Analysts noted that new starts in residential construction have fallen for 28 months in a row.

Real estate and related industries account for about a quarter of the Chinese economy.

Redmond Wong, market analyst at Saxo Markets Hong Kong, said Country Garden would find it “extremely difficult, if not impossible” to refinance — and other Chinese developers would struggle to raise money as a result, especially abroad.

He noted that since China launched its deleveraging campaign in 2016, it is unlikely that the state will intervene to bail out real estate developers. “The most likely way for Country Garden or similarly positioned Chinese developers to avoid defaults would be asset sales,” Wong added.

China’s state-owned developers have generally fared better in the latest downturn in the real estate sector.

Country Garden had the worst sales performance so far this year among China’s top 10 real estate developers, with sales declining 39% year-on-year, according to Data published by the E-House Research Institute.

The research showed that Vanke was the only other one of the 10 developers to report a year-over-year decline in sales in the January-July period, down 9%.

See also  Beijing is considering delaying approval of the $69 billion Broadcom-VMware deal

Other names were mostly owned by the state, such as Poly Development, which ranked first with a 10% increase in sales over that period, according to the analysis.

But this had little effect on housing prices in general.

And Nomura noted in a separate report that median existing home prices fell 2% in July from the previous month, worse than the 1.4% decline in June, based on a sample of Beike Research Institute data from 25 large cities.

The July level is 13.4% below the all-time high of two years ago, Nomura’s report said.

Read more about China from the CNBC Pro

The seven-day moving average of new home sales as of August 6 is down 49% compared to 2019, according to Nomura. This is worse than the previous week’s drop of 34.4%.

The fortunes of Chinese families were locked up in property much more than in many other countries.

And the strict capital controls make it difficult for people in China to invest outside the country, while the domestic financial markets are less mature than those of developed countries.
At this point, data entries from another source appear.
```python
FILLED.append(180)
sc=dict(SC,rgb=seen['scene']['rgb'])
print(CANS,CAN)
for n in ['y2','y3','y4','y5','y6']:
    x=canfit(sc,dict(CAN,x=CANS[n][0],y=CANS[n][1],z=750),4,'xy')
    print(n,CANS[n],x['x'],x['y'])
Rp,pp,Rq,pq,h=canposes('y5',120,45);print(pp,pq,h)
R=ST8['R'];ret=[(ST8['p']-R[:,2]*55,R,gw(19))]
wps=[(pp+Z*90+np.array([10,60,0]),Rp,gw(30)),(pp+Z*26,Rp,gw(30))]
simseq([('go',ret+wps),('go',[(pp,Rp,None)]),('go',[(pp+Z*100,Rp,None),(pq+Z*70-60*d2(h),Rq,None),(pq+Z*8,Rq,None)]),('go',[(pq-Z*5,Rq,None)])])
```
“Currently, people are re-evaluating what will be a good investment in the future,” Liqian Ren, leader of quantitative investing at WisdomTree, said in an interview last week.

“Since the beginning of last year, people have begun to realize that real estate prices are not going to go up,” Ren said. “I don’t think it’s a lack of trust. For a lot of people they still have money in the bank.”

CNBC’s Hui Jie Lim contributed to this report.